All Vasthy La MaDrid, 21, wants is to graduate from Arizona State University and start her career as a teacher, but President Trump could put a wrench in those plans if he goes ahead and ends the Deferred Action for Childhood Arrivals program known as DACA.
"This is definitely a scary time for me," said La MaDrid. "Without DACA, there is this fear - will I be deported? Will I be targeted?
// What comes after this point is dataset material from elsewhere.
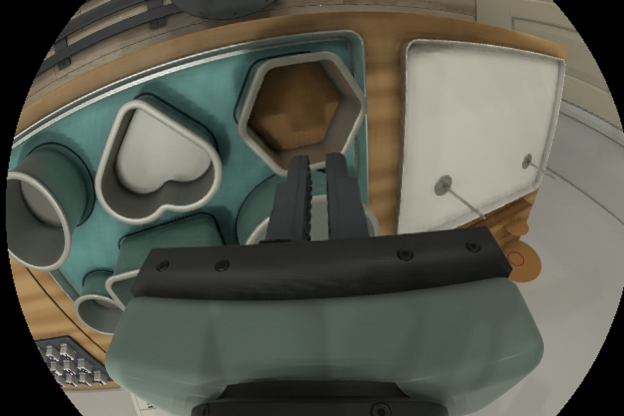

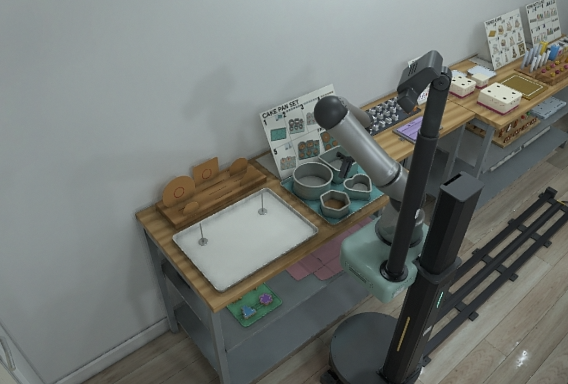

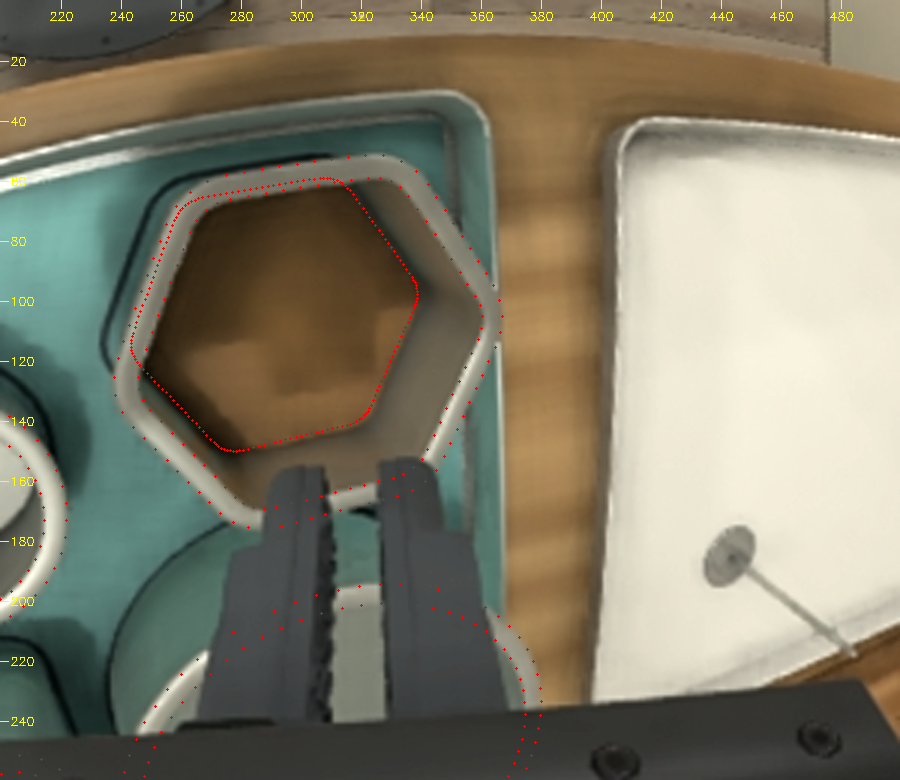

It's hard to wake up every day with this feeling of uncertainty of what your future will look like."
The ASU political science major is just like 800,000 other undocumented immigrants, who were brought to the U.S. as children.
[READ MORE: US immigration: DACA and Dreamers explained]
They are now in danger of losing their legal status if DACA goes away.
The program has given so-called "Dreamers" a chance to come out of the shadows - go to college - get a job - without the fear of deportation.
[READ MORE: DACA on the brink]
ASU senior Edder Diaz Martinez is hoping that if Trump gets rid of DACA, then Congress will step up and pass a law to keep the program in place.
"All we want is to continue to contribute to the economy and to our communities the same way we have been doing," said Martinez.
"I think a lot of people in Congress people do have compassion," said La Madrid. "I sort of need them to really take action. We don't have time to wait. Without DACA, our lives would be uprooted. For a lot of people, they would feel their lives were being destroyed."